Life-blood: Maggie Nelson

Maggie Nelson, Jane: A Murder. Soft Skull Press, 2005.

I read Maggie Nelson’s book after a Temple University professor recommended it to me as an example of writing that, like my own, was hybrid in form.

Jane tells about the author’s search for traces of her aunt who was brutally raped then killed in the late 1960s, before Nelson herself was born. The book is written as a series of poems, some of which are tiny and aphoristic, like the one from 1966 that goes simply “Cigarettes — one after another — why?” (188). But the story moves compellingly and fearlessly forward. Nelson weaves together fragments of Jane’s writing and other documentary material with her own reflections on life, death, memory, mourning, silence, violence, family secrets, coming of age, and the passage of time.

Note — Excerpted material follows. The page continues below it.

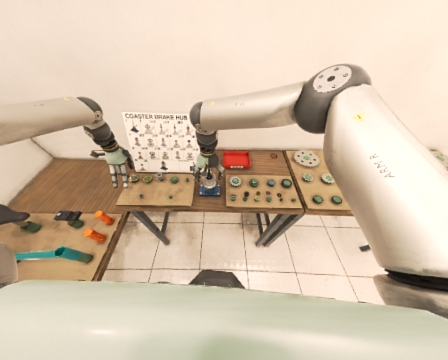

This is one of those problematic books that I love and publisher’s marketing departments hate: neither poetry nor prose, neither fact nor fiction, both memoir and biography. It’s a tightly controlled, exquisitely honed piece of writing whose beauty hurts, and that should serve as an example of what is possible when writing a life.

With Jane, Maggie Nelson has achieved something difficult: she’s made an anonymous life matter. And she’s done it without sentimentality or cliché. Read it. It may be the best book I’ve read all year.

(NB: “Life-blood” posts point to the work of other writers who, for some reason, have left on a mark on my thinking about how to write a life.)